L'algorithme CEM considère les assignations aux clusters comme des paramètres à apprendre. Le critère optimisé par CEM est :

\begin{equation*} L_C(\theta) = log(f(x, \theta, z))= \sum_{i, k} z_{ik} \log (\pi_k \varphi_k (x_i, \alpha_k)) \end{equation*}

avec \(z_{ik} = 1\) si le point \(x_i\) est assigné au cluster \(k\) et \(0\) sinon.

L'algorithme CEM est souvent préférable à EM lors d'un clustering car il vise directement à apprendre l'assignation des clusters, et non pas a posteriori. Il converge souvent plus rapidement en pratique que EM. C'est aussi une généralisation des k-moyennes.

L'algorithme CEM en tant qu'extension des k-moyennes

L'algorithme CEM appliqué pour un mélange de Gaussiennes avec certaines hypothèses sur les Gaussiennes (pas de covariance et variance égale) et sur le mélange (proportions égales) est en fait le même que l'algorithme des k-moyennes. Avec ces hypothèses, les critères sont les mêmes (voir le post précédent sur les k-moyennes), et il est possible de montrer que les étapes sont également les mêmes.

Voyons cela lorsque nous entrainons CEM en imposant un mélange de Gaussiennes avec des matrices de variance diagonales et des volumes égaux, des proportions et formes égales (voir page 25 du manuel de référence de Rmixmod) :

library("Rmixmod")

processMixmod2 <- function(data) {
    d = data %>% select(x, y)
    x = mixmodCluster(d, 2,
                      models=mixmodGaussianModel(listModels=c("Gaussian_p_L_I")),
                      strategy=new("Strategy", algo="CEM"))
    x["bestResult"]["partition"]
}

dataMixmod = data %>%
             group_by(dataset) %>%
             do(data.frame(., cluster = factor(processMixmod2(.))))
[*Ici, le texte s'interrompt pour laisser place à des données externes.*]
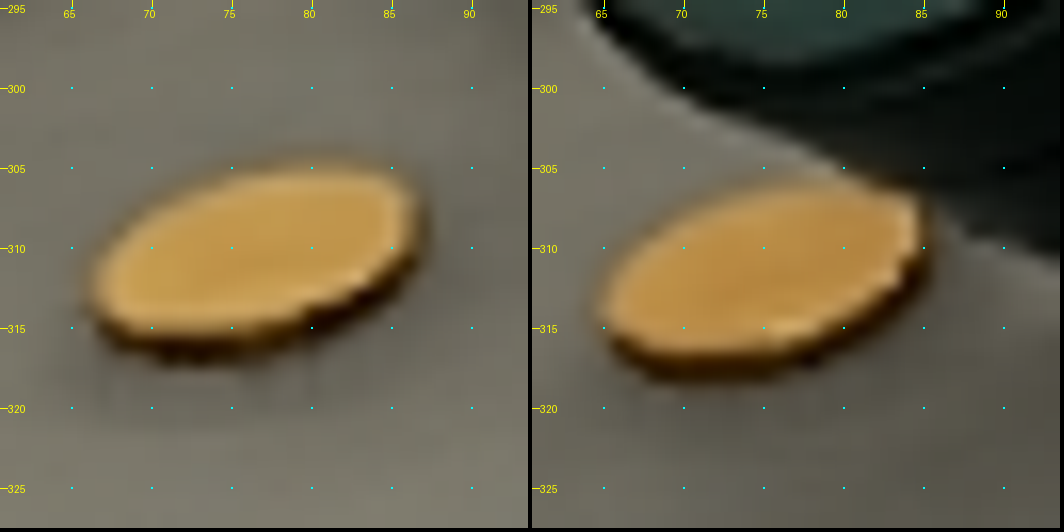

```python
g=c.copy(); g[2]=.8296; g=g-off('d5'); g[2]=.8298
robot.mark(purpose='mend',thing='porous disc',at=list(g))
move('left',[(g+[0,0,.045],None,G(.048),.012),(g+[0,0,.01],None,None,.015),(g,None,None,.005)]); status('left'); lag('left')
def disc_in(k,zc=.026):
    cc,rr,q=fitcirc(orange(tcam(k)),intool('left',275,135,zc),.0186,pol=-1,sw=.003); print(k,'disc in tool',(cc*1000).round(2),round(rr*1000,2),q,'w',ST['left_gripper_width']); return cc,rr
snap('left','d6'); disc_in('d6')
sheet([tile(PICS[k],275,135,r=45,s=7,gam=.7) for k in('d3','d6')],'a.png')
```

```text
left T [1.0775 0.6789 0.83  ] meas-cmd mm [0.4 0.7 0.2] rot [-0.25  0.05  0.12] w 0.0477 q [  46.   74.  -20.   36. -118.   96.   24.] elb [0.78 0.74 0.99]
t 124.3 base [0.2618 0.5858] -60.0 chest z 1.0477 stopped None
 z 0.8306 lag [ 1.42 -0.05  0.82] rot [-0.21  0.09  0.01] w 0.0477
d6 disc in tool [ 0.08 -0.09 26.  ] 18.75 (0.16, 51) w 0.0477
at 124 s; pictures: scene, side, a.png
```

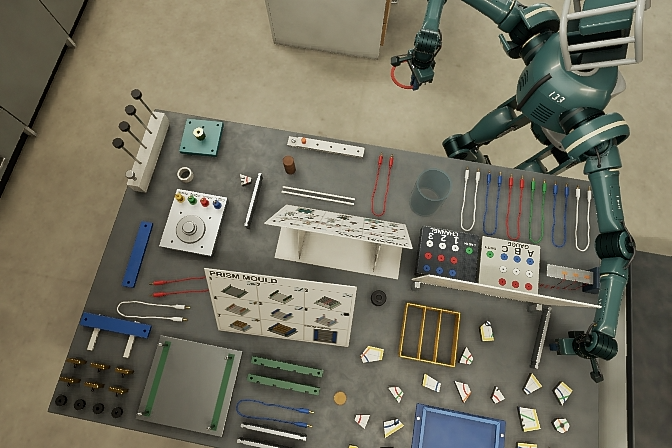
scatterPlotWithLabels(dataMixmod)
L'algorithme CEM appliqué aux 9 jeux de données avec les hypothèses des k-moyennes.

Nous obtenons les mêmes résultats qu'avec les k-moyennes.
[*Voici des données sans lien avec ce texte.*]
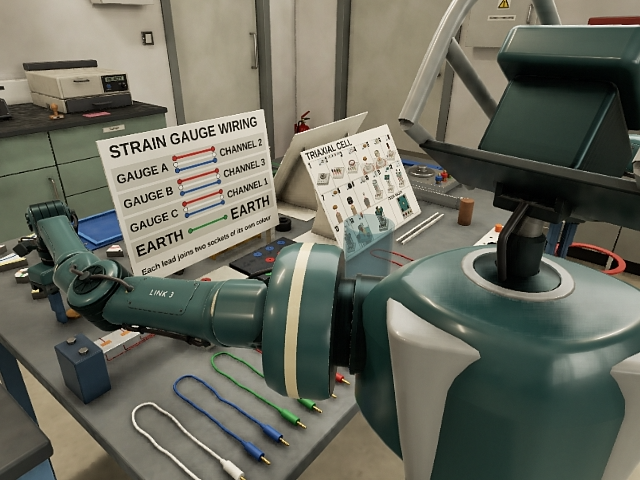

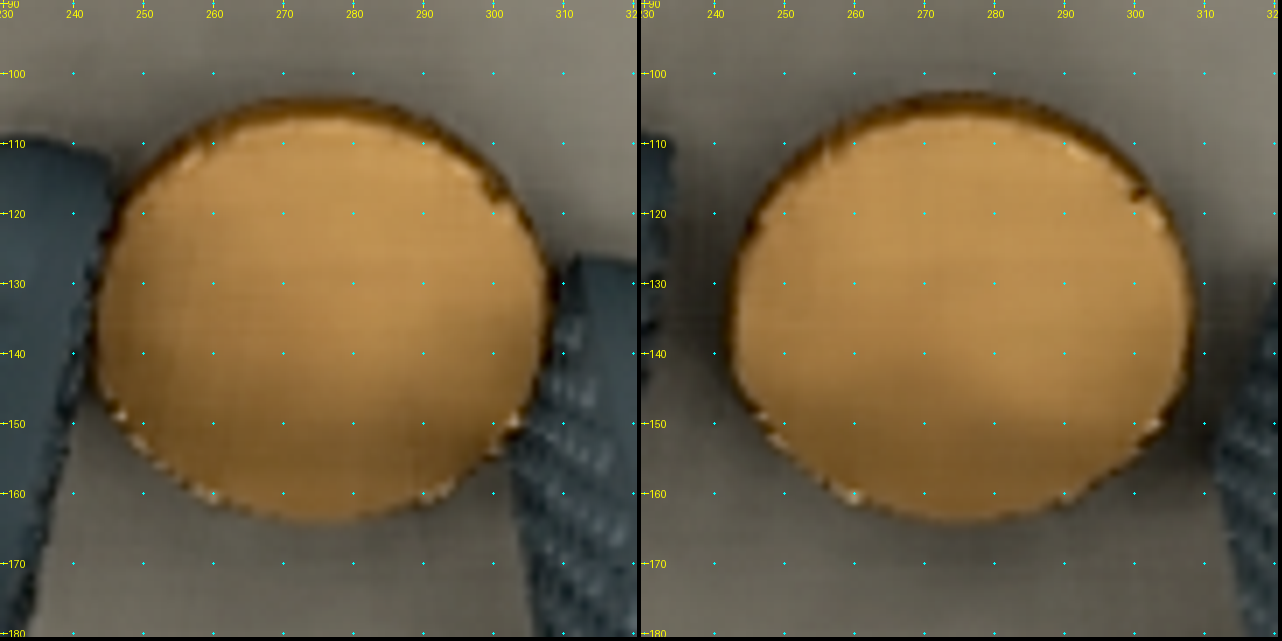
Puisque les modèles de mélanges gaussiens sont plus généraux, on pourrait penser qu'il n’y a aucune raison d’utiliser les k-moyennes. Cependant, l'algorithme des k-moyennes a moins de paramètres à estimer et est donc plus rapide et nécessite moins de mémoire. Explorons ceci.

Nombre de paramètres à estimer

Lors de l'entrainement d'un mélange de Gaussiennes, nous devons estimer les proportions du mélange et les paramètres de chaque Gaussiennne :

  • Comme la somme des proportions doit être égale à un, il suffit d'estimer \(K-1\) proportions, avec \(K\) le nombre de Gaussiennes.
  • Nous devons également estimer une moyenne pour chaque Gaussienne, donc \(K d\) paramètres avec \(d\) le nombre de dimensions.
  • La matrice de covariance est une matrice carrée de dimensions \(d \times d\) symétrique (les entrées situées au-dessous de la diagonale principale sont identiques à celles qui sont au-dessus). Nous avons donc \(\frac{d (d-1)}{2}\) valeurs à estimer pour chaque Gaussienne.
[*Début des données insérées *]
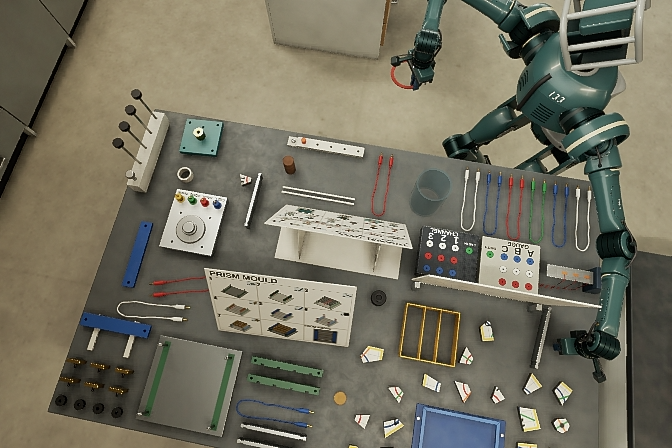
Globalement, nous avons, pour la forme générale du mélange de Gaussiennes (sans aucune condition) \(K-1 + Kd + \frac{Kd(d-1)}{2}\) paramètres à estimer avec :

  • \(K\) le nombre de Gaussiennes (ou classes) ;
  • \(d\) le nombre de variables.

Si nous imposons des conditions sur le modèle, nous pouvons réduire le nombre de paramètres à estimer. Par exemple, si nous supposons que les matrices de covariance sont diagonales avec une variance égale (un scalaire fois la matrice identité) et que les proportions du mélange sont les mêmes, nous avons alors d + 1 paramètres à estimer. Cela correspond aux hypothèses des k-moyennes.

Pour résumer

  • Les modèles de mélanges gaussiens avec l'algorithme CEM peuvent être vus comme une généralisation des k-moyennes : alors que les données des k-moyennes sont supposées être générées par un mélange de Gaussiennes ayant les mêmes proportions et des matrices de covariance diagonales, les modèles de mélanges gaussiens permettent d'avoir d'autres hypothèses sur les proportions du mélange et sur les matrices de covariance des Gaussiennes.
  • Imposer des conditions sur les paramètres des Gaussiennes et sur le mélange permet de réduire le nombre de paramètres à estimer et donc de réduire le temps d’exécution de l’algorithme.
  • Plusieurs algorithmes ont pour but de s’adapter à un mélange de Gaussiennes. Par exemple, l'algorithme EM estime les paramètres du mélange et les classes sont obtenues a posteriori. L’algorithme CEM estime les paramètres et les affectations aux clusters simultanément, permettant ainsi de réduire le temps d’exécution.